Doch nicht nur die Verstrickungen von Altnazis leugnete Karl-Eckhard Hahn: Auch damalige Neonazis in Hann. Münden waren für ihn kein Thema: So schrieb er in der rechten Zeitschrift »Phönix«, deren Redakteur er war, dass »die Vergangenheitsbewältigungsprofis« dringend eine »Nazi-Szene« benötigten, damit so »von der gängigen Auffassung abweichende historische Meinung zum Dritten Reich unter Strafe gestellt« werden könnten. Dahinter liegt der kaum verhüllte neurechte Wunsch, ein deutsches Nationalbewusstsein auf den „Trümmern der KZ-Gedenkstätten“ zu errichten. Dementsprechend forderte Hahn für die rechten Lehrer: »Solidarität mit den Opfern solcher Kampagnen ist das Gebot der Stunde.« Dass es in Hann. Münden in den späten 1970er Jahren eine militante Neonazi-Szene gab, haben Antifaschist*innen hinlänglich belegt (s. @derrechterand Nr. 138). Die Szene wurde unter anderem durch den Leiter des Jugendbundes »Zugvogel« und Lehrer des Grotefend-Gymnasiums, Heiner Luthardt, aufgebaut. Dieser hatte Kontakte zum »Bund Heimattreuer Deutscher Jugend« (BHJ). Der Lehrer versorgte nicht nur die »Gruppenführer« seiner Jugendgruppe mit geschichtsrevisionistischer Literatur, sondern auch seine Schüler*innen.

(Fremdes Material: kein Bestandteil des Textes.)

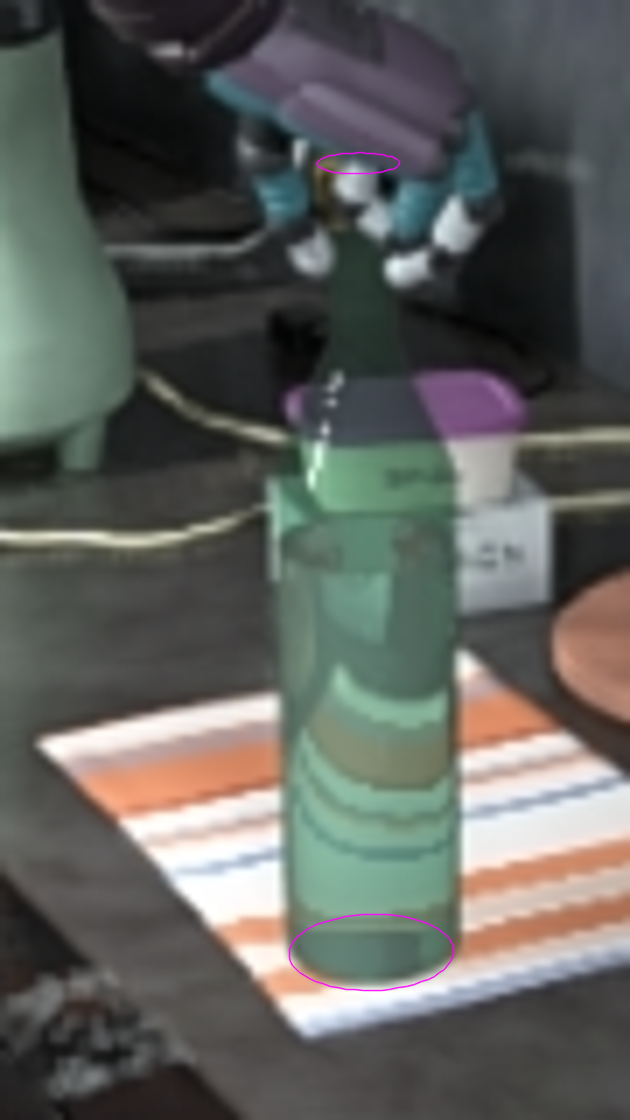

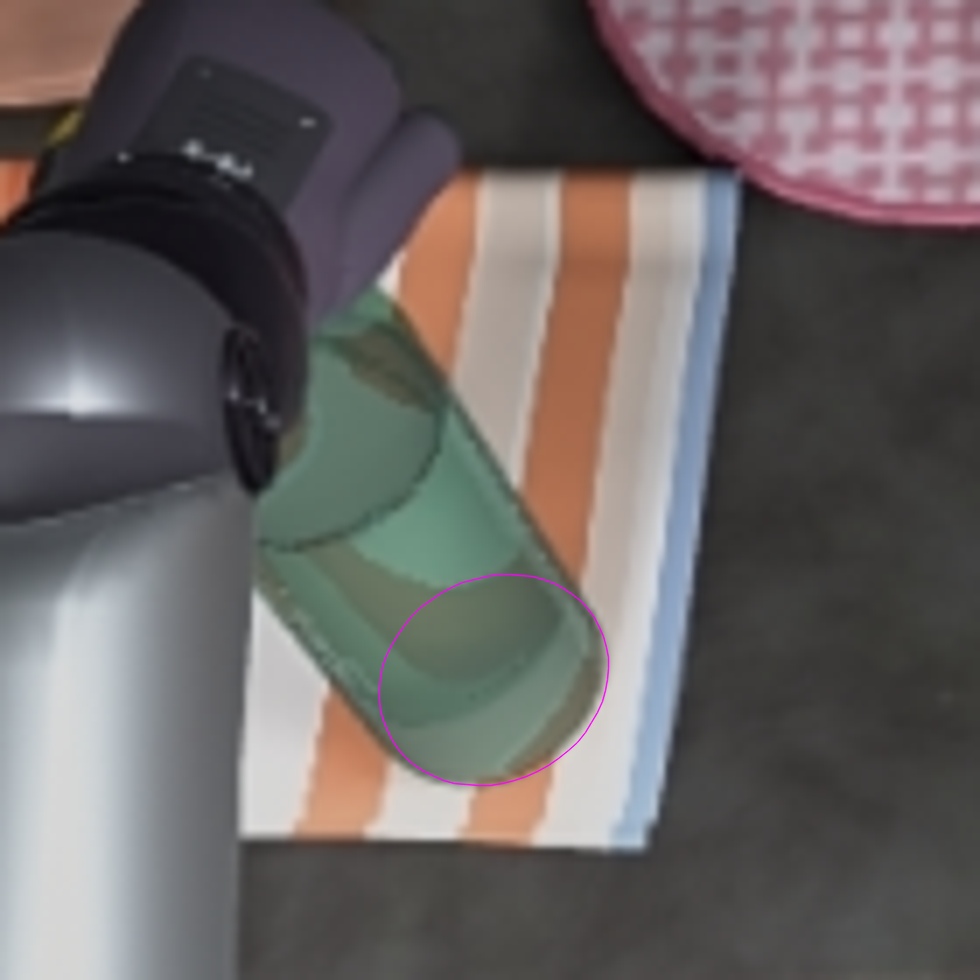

Karl-Eckhard Hahns Behauptung, er habe sich von seiner extrem rechten Jugend distanziert, wird unter diesem Eindruck nicht glaubwürdiger. Mit Heiner Luthardt war Hahn noch lange organisiert. Beide waren Mitglied der „Deutschen Hochschulgilde«, die Luthardt erst 2010 verließ, da die Göttinger Gliederung den damaligen Multi-Funktionär und späteren Aussteiger Andreas Molau aus der Gilde ausgeschlossen hatte. Eine inhaltliche Distanzierung Hahns von Luthardt und den anderen rechten Lehrern ist nicht bekannt.